Die Serie heißt „The Rain„, umfasst in der ersten Staffel acht Folgen und ich habe mir die gesamte erste Staffel bereits anschauen können. Wenn ihr das Format auf einen knappen Satz eingedampft umrissen haben wollt: Eine Kombination aus „Coming of Age“-Geschichte und Endzeitszenario, bei der Look and Feel so manches mal an „The Walking Dead“ erinnert.

Keine besonders innovative Story, aber dennoch spannend umgesetzt [Spoiler]

Die Macher der Serie — Christian Potalivo, Esben Toft Jacobsen und Jannik Tai Mosholt — haben sich generell eifrig bei anderen Produktionen inspirieren lassen. Gerade die vielen Szenen im Wald erinnern in der Art und Weise, wie sie filmisch eingefangen werden, an die deutsche Netflix-Serie Dark. Besonders am Anfang fühlt man sich an „Die Wolke“ erinnert und generell erinnert das post-apokalyptische Dänemark an viele Filme und Serien mit Endzeit-Thematik.

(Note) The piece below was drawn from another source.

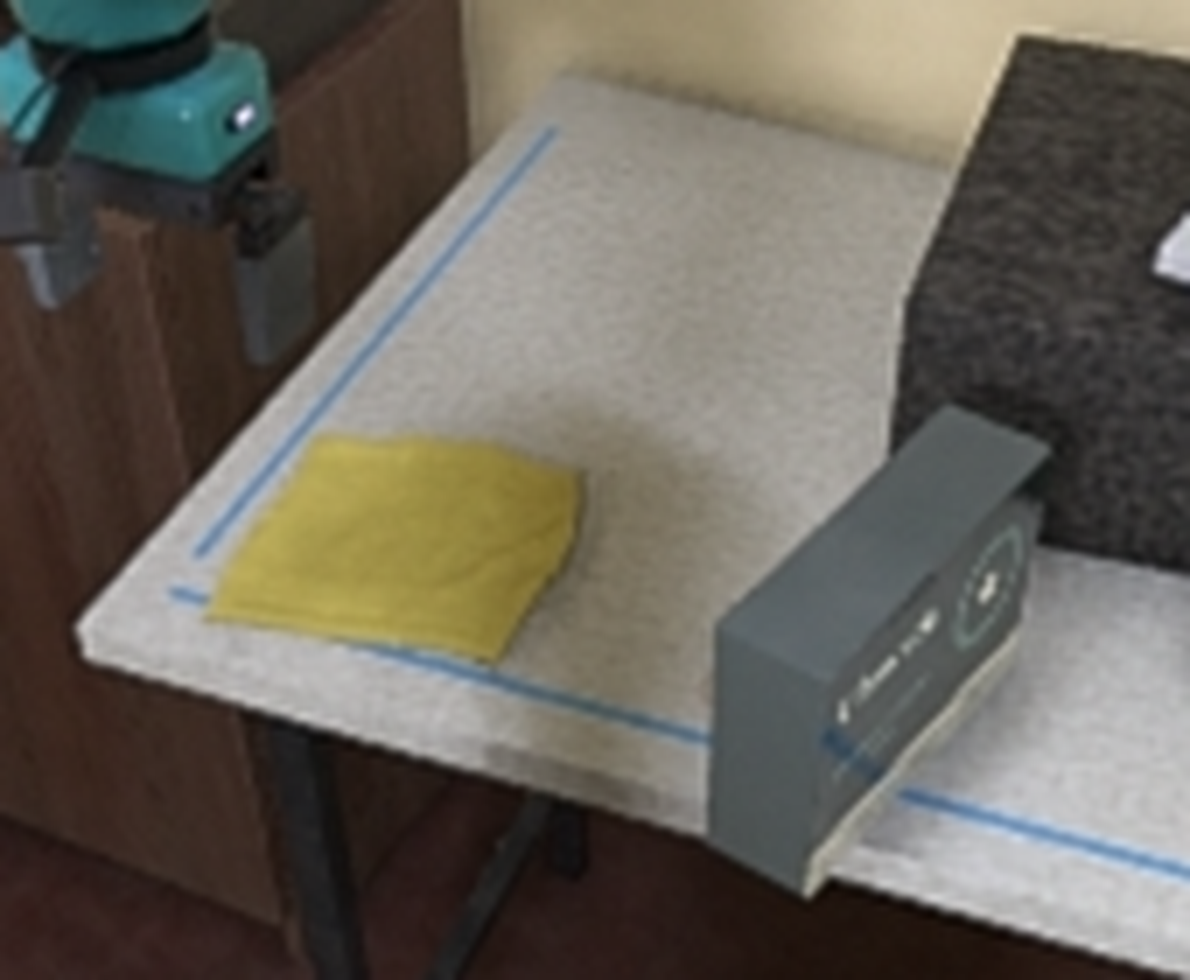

Über die ganzen acht Folgen hatte ich das Gefühl, dass „The Rain“ nicht den Innovations-Nobelpreis für die originellste Geschichte erhalten wird. Dennoch wird die Geschichte sehr spannend erzählt. Dabei hält man sich gerade zu Beginn wirklich nicht lange mit Nebensächlichkeiten auf: Simone (Alba August) erwartet eigentlich, gleich ein Referat mit ihren Klassenkameraden zu halten, als sie von ihren Eltern Frederik (Lars Simonsen) und Ellen (Iben Hjejle) zusammen mit ihrem kleinen Bruder Rasmus (Lucas Lynggaard) ins Familienauto gepackt wird und sich von einer Sekunde auf die nächste auf der Flucht befindet.

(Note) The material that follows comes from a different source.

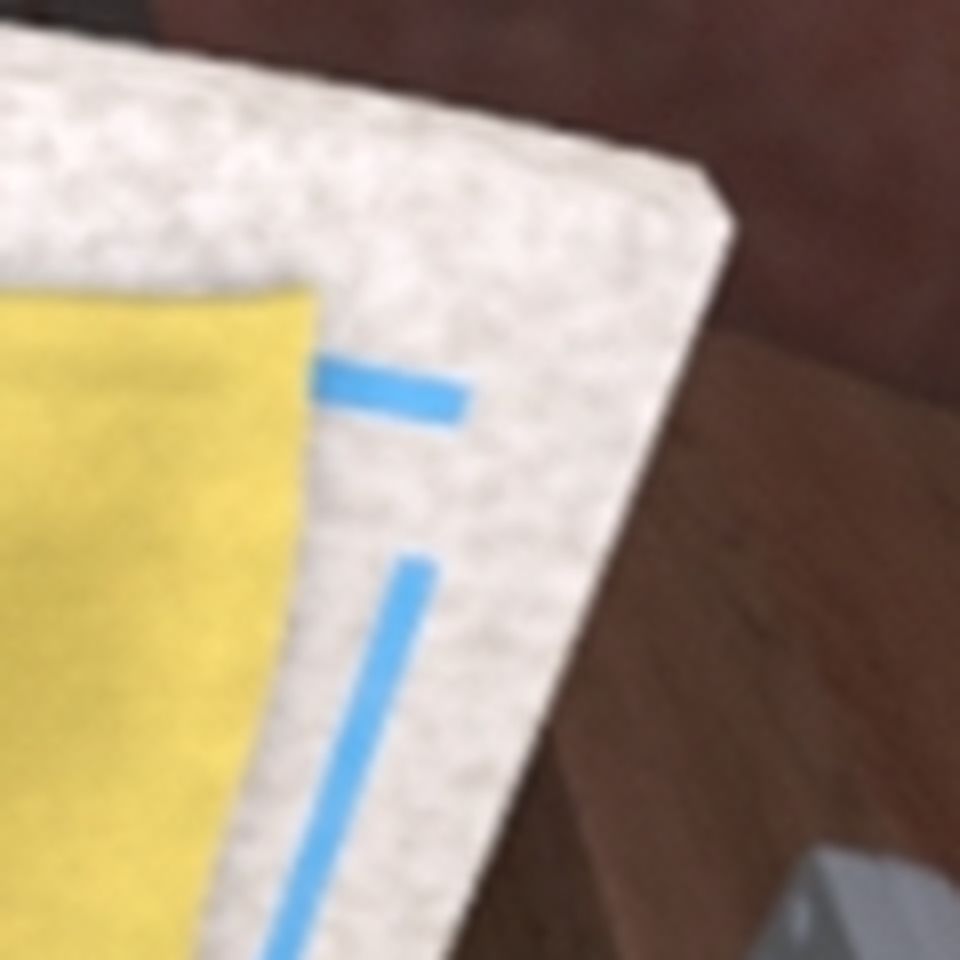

Sie flüchten vor dem angesagten Regen. In diesem Regen befindet sich ein Erreger, der Menschen bei der kleinsten Berührung infiziert und binnen Minuten umbringt. Wir erfahren, dass der Vater anscheinend mehr über diesen Erreger weiß, viel von seinem Wissen gibt er jedoch nicht weiter an seine Kinder.

Sie fahren in einen Wald, genauer gesagt zu einem Bunker. Der wurde von Apollon errichtet, der Firma, für die Vater Frederik arbeitet. Er setzt seine Familie dort ab, verlangt von ihnen, dass sie um jeden Preis im Bunker bleiben und verabschiedet sich mit der knappen Info, dass er noch was zu erledigen hat. Wenige Minuten später stirbt die Mutter im verseuchten Regen und die beiden Kinder sind auf sich allein gestellt.

All das passiert in recht wenigen Serien-Minuten, so dass man sich sehr schnell in dieser Endzeit-Welt befindet. Insgesamt sechs Jahre vergehen, in denen die Geschwister weder den Bunker verlassen, noch ihren Vater wiedersehen. Und ja, auch diese sechs Jahre vergehen in der Serie wie im Flug und machen aus dem kleinen Bruder einen Krafttraining machenden Teenager.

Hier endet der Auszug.